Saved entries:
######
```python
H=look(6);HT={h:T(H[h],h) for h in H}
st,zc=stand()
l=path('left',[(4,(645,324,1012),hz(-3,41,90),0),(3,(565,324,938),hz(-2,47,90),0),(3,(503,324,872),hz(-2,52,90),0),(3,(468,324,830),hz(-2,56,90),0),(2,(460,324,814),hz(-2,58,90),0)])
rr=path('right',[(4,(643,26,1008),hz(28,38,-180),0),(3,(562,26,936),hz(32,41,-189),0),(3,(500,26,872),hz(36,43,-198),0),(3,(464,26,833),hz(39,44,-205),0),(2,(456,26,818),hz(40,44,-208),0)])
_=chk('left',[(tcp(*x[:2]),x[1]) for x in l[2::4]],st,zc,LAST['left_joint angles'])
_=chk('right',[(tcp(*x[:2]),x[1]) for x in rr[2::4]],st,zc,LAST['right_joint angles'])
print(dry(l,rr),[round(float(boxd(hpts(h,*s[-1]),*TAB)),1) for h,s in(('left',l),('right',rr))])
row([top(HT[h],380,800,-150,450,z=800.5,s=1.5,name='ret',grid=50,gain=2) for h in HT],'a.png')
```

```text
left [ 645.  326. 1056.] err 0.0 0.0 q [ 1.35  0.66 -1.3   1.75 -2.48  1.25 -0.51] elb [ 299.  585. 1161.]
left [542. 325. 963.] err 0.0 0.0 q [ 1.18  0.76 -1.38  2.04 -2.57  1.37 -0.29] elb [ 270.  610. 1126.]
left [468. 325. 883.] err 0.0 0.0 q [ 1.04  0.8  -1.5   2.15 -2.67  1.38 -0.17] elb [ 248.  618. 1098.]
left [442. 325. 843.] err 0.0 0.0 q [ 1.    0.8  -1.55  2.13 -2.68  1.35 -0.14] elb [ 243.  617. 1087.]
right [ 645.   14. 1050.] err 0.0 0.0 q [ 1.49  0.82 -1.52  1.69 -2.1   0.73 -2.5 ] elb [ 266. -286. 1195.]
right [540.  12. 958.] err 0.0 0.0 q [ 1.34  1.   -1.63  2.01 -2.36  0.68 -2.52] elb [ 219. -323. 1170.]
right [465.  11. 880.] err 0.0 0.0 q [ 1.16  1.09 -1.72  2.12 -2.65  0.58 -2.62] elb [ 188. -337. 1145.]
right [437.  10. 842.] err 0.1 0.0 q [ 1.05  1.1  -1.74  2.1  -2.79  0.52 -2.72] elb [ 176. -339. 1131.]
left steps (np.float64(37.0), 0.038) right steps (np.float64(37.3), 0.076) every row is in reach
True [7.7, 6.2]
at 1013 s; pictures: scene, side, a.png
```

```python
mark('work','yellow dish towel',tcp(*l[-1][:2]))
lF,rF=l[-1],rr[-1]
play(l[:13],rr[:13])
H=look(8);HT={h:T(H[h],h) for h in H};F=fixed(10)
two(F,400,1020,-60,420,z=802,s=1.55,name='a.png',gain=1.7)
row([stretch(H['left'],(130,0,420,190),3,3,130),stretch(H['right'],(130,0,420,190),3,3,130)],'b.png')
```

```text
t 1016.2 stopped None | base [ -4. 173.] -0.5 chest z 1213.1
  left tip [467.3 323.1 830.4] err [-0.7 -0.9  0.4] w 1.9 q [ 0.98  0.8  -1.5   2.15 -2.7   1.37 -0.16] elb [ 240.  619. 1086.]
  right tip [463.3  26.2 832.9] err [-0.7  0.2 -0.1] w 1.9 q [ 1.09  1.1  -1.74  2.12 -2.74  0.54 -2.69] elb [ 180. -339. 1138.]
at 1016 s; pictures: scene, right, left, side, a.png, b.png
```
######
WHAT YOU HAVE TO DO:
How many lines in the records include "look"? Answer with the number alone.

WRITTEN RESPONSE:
2